Kapal pun perlahan berlayar meninggalkan dermaga membawa manusia, barang, dan harapan melintasi Maluku, menjaga denyut kehidupan yang tak pernah padam.
Saat ini, terdapat 25 kapal penumpang aktif dari total 26 armada, sementara satu kapal masih menjalani perawatan pascakebakaran di Makassar. Selain itu, terdapat 30 kapal perintis, satu kapal ternak, satu kapal rede, dan 11 kapal barang yang melayani berbagai jalur.
Dari seluruh armada tersebut, sekitar 10 kapal melayani kawasan timur Indonesia, wilayah dengan bentang lautan luas dan fasilitas transportasi yang sangat terbatas. Sisanya tersebar di klaster tengah dan barat, di mana moda transportasi lain, seperti pesawat atau kereta masih tersedia.
Sementara itu, Pelni harus memutar otak agar tetap berlayar di tengah keterbatasan armada tua. Beberapa kapal sudah berusia lebih dari 40 tahun, melintasi ribuan mil laut dari generasi ke generasi, menjadi saksi perjalanan ekonomi dan kemanusiaan di Indonesia Timur.
Untuk membeli satu kapal baru tipe besar, dibutuhkan dana sekitar Rp1,5 triliun. Pelni, yang setiap tahunnya hanya mampu menyisihkan sekitar Rp200 miliar dari laba operasional, memperkirakan butuh waktu hingga satu dekade untuk mengumpulkan biaya pengadaan satu kapal baru.

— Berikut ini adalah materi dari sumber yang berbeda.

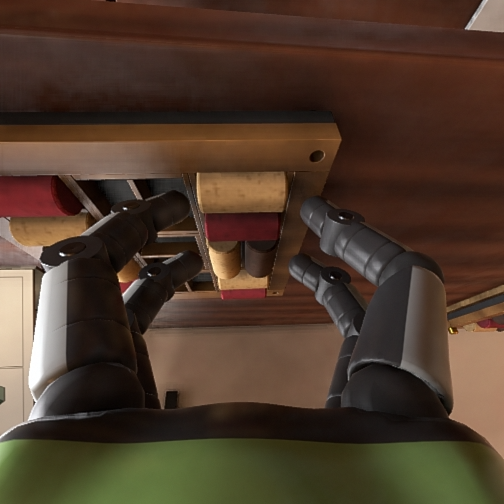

Padahal, dari kajian, kebutuhan ideal untuk menyatukan seluruh wilayah Nusantara mencapai 80 kapal penumpang. Jumlah itu diyakini cukup untuk memperpendek waktu tunggu masyarakat di pulau-pulau kecil yang kini harus menunggu hingga dua minggu untuk kedatangan kapal berikutnya.
Realitas di Banda Neira menggambarkan perlunya pemenuhan kebutuhan transportasi. Di tengah pesona wisata sejarah dan alamnya, masyarakat di pulau itu harus menunggu kapal Pelni tiga hingga empat hari sekali, sementara pesawat kecil hanya terbang dua kali sepekan, dengan kapasitas tidak lebih dari selusin orang.
Kondisi itu membuat setiap kedatangan kapal seperti peristiwa besar. Tidak hanya penumpang dan logistik, kapal Pelni membawa harapan, membawa pasien yang ingin sembuh, membawa barang dagangan yang menopang ekonomi pulau, dan kadang membawa cerita lahirnya kehidupan baru di tengah laut.